Review - Be More Chill at The Other Palace

Mark Shenton
Mark Shenton

After the homegrown Everybody's Talking About Jamie and Broadway import Dear Evan Hansen, Be More Chill is another new musical about the growing pains and everyday terrors of high school students who are misfits and trying to either blend in or stand out from the crowd. (Broadway has also offered Mean Girls and The Prom, also set in high schools, the first of which has become an enduring hit but the second closed last summer).

But more than any of those shows, this one is not just a musical but a cultural and social media phenomenon whose following grew entirely organically online, after originally premiering in New Jersey in 2015. By the time it was revived in 2018 at Off-Broadway's Signature Theatre, the original cast album of its first production had been downloaded online some 150 million times; by the time the success of its Off-Broadway production had led to a Broadway transfer last year, that number was up to 250 million; and now, according to the programme for its London premiere, over 350 million people have already streamed it.
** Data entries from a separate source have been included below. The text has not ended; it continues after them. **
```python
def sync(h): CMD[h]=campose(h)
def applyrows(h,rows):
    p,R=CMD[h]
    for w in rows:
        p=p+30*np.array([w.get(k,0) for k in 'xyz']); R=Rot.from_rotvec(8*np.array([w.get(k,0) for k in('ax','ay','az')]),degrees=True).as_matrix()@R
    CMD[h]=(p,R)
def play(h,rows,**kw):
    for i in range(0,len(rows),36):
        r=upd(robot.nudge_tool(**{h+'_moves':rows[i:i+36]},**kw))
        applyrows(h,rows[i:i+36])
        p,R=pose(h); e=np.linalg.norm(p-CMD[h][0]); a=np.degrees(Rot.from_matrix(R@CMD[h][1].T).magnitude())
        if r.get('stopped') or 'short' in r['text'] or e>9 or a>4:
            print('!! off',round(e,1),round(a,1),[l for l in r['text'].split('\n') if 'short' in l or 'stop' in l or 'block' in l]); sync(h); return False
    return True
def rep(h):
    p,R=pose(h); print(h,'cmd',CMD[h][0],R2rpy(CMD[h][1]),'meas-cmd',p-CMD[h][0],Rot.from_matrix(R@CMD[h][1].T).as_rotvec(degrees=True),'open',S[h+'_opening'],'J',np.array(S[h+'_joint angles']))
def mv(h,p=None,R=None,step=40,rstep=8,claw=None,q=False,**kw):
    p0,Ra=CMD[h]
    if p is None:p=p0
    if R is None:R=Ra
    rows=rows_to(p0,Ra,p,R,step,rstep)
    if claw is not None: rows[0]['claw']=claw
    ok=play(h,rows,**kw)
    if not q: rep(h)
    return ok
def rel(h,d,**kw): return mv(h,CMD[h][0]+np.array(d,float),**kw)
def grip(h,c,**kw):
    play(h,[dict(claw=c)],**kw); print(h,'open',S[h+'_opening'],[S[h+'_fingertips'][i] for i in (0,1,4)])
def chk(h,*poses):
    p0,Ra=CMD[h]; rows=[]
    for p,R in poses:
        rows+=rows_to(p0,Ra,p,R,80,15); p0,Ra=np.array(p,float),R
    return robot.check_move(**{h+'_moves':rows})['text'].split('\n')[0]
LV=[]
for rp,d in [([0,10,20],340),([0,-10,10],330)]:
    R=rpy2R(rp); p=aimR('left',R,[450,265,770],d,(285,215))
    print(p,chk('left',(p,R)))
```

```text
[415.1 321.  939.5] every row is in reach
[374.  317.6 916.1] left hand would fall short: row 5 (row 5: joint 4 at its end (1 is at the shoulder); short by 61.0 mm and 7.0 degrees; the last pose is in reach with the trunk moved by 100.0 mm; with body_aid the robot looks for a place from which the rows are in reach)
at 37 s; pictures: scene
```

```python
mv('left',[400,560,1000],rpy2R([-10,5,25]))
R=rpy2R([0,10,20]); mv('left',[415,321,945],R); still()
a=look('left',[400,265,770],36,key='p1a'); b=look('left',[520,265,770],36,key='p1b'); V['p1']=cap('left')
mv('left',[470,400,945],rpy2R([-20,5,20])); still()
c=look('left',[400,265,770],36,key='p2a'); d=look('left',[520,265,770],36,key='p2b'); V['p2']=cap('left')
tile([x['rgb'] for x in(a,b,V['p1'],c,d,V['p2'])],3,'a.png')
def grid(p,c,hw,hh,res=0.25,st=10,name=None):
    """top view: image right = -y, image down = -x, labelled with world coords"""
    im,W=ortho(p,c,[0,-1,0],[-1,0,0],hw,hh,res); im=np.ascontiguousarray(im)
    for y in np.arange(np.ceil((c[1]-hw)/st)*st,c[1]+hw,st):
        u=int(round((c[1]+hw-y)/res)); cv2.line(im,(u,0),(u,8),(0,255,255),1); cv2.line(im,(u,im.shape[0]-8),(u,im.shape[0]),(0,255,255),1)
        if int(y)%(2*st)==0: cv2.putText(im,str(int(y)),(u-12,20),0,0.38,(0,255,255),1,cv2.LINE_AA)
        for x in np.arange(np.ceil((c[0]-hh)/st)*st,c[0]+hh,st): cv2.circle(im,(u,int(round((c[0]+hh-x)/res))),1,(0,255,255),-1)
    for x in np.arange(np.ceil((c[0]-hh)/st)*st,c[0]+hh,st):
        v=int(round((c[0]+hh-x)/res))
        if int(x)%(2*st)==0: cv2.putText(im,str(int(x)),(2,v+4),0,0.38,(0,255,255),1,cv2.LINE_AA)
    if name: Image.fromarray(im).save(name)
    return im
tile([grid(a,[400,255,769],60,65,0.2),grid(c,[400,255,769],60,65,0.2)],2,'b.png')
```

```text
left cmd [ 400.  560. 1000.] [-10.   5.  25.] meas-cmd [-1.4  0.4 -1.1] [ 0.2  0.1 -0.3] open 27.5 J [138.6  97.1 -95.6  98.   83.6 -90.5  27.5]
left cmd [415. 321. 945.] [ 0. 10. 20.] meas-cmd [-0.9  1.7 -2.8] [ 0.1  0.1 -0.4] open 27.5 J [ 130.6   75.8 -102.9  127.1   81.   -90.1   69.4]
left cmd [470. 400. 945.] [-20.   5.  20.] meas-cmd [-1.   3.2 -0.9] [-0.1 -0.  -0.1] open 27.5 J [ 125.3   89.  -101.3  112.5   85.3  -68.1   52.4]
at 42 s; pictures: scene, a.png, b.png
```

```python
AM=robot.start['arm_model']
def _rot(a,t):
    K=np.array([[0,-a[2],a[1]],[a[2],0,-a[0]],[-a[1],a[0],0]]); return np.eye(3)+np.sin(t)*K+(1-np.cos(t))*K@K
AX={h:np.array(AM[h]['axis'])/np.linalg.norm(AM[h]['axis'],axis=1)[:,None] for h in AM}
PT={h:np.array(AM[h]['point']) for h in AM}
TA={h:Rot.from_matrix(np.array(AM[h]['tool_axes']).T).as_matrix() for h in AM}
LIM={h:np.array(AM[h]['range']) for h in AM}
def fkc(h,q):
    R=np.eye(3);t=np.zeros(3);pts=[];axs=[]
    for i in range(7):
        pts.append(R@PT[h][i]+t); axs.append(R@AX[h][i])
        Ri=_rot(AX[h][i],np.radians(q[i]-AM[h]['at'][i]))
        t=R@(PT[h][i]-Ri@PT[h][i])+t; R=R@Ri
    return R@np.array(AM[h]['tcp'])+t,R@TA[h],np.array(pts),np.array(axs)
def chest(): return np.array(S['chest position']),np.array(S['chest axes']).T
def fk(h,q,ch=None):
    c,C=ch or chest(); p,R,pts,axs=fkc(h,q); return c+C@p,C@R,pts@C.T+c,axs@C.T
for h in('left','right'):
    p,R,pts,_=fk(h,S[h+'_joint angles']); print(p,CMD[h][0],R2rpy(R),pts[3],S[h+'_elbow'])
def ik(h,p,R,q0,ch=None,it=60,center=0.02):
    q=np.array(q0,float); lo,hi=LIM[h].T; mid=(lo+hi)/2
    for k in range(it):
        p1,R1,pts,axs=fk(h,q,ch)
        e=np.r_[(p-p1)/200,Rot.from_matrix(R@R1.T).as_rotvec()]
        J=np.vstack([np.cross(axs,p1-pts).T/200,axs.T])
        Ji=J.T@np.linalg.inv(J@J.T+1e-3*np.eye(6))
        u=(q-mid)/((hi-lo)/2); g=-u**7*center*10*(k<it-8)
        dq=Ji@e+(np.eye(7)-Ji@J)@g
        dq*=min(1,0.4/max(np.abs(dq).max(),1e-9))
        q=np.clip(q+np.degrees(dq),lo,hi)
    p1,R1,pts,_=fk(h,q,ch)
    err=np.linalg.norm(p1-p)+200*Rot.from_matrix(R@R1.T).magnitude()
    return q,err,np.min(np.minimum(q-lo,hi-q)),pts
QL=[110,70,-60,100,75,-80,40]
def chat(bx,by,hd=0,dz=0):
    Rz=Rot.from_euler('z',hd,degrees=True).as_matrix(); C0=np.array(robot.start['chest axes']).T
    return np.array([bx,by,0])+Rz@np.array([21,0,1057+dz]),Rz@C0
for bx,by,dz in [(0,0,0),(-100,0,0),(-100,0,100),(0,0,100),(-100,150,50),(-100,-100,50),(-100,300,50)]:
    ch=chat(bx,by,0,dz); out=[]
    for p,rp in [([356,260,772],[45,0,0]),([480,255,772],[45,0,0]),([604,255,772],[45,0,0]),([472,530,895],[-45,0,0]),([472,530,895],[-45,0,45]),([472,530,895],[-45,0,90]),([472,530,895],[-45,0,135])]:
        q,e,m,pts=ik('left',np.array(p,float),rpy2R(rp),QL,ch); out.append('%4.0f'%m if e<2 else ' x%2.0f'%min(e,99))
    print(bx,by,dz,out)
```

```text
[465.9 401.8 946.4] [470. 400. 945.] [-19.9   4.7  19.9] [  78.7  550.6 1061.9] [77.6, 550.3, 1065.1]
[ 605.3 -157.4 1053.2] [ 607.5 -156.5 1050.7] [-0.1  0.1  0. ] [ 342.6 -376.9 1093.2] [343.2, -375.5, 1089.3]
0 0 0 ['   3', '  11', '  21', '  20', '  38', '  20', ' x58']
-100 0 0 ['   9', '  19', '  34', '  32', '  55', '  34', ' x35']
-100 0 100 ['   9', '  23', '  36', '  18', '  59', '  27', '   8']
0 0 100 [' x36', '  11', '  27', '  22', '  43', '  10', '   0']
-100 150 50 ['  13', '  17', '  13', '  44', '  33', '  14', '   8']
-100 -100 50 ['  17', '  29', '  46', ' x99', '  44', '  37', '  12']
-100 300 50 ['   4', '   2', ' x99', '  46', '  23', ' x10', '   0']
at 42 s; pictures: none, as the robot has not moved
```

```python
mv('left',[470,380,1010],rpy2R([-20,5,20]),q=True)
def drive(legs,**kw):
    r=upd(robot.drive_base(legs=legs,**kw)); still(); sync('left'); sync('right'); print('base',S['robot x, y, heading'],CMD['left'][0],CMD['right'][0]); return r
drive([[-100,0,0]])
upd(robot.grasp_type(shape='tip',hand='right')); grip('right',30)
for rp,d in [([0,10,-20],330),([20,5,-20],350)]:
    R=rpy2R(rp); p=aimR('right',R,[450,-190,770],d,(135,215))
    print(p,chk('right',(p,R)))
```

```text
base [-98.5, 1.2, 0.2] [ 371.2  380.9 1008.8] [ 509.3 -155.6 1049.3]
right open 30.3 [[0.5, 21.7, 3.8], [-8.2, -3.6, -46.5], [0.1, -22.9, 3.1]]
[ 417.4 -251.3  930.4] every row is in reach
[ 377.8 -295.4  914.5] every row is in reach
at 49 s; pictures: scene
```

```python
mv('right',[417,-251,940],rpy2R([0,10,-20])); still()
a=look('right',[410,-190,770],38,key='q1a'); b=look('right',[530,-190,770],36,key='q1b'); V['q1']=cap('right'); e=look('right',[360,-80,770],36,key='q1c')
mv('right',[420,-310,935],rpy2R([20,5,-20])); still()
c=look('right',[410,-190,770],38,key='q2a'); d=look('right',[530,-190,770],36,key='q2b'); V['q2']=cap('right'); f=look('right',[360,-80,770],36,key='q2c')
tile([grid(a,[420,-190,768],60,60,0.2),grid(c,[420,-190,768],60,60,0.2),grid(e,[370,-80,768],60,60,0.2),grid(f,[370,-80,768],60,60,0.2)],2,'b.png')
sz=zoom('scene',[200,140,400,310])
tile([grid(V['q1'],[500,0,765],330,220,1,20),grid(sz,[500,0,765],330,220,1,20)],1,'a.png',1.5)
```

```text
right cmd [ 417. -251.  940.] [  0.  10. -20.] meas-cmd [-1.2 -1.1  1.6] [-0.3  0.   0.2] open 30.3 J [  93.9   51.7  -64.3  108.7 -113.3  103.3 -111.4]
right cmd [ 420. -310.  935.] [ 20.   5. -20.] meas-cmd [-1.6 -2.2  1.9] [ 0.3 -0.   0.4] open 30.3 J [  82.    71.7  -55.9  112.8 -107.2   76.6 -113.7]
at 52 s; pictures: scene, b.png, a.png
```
That should, of course, mean that the show should run forever. But the original Broadway production ran for just six months,  playing a total of 30 previews and 177 performances after it opened in a theatre that seated some 922 people. Even at capacity, that meant it would play to a maximum audience of 190,000, considerably fewer than the millions who have downloaded it. But there's obviously a big difference between downloading an album and actually buying a theatre ticket (not least in terms of cost).

That is not, however, to underestimate its reach and impact on the audiences who can afford to see it. You only need to attend a regular performance, as I did at a sold-out matinee two days after its official press night, to see a regular audience of fans - many sporting merchandised clothing items of the show, with a huge line snaking through the foyer of people buying more of it - roaring with a sense of both approval and identification. The mother and teenage daughter sitting next to me had traveled to London especially from New York to see it again, as they had on Broadway.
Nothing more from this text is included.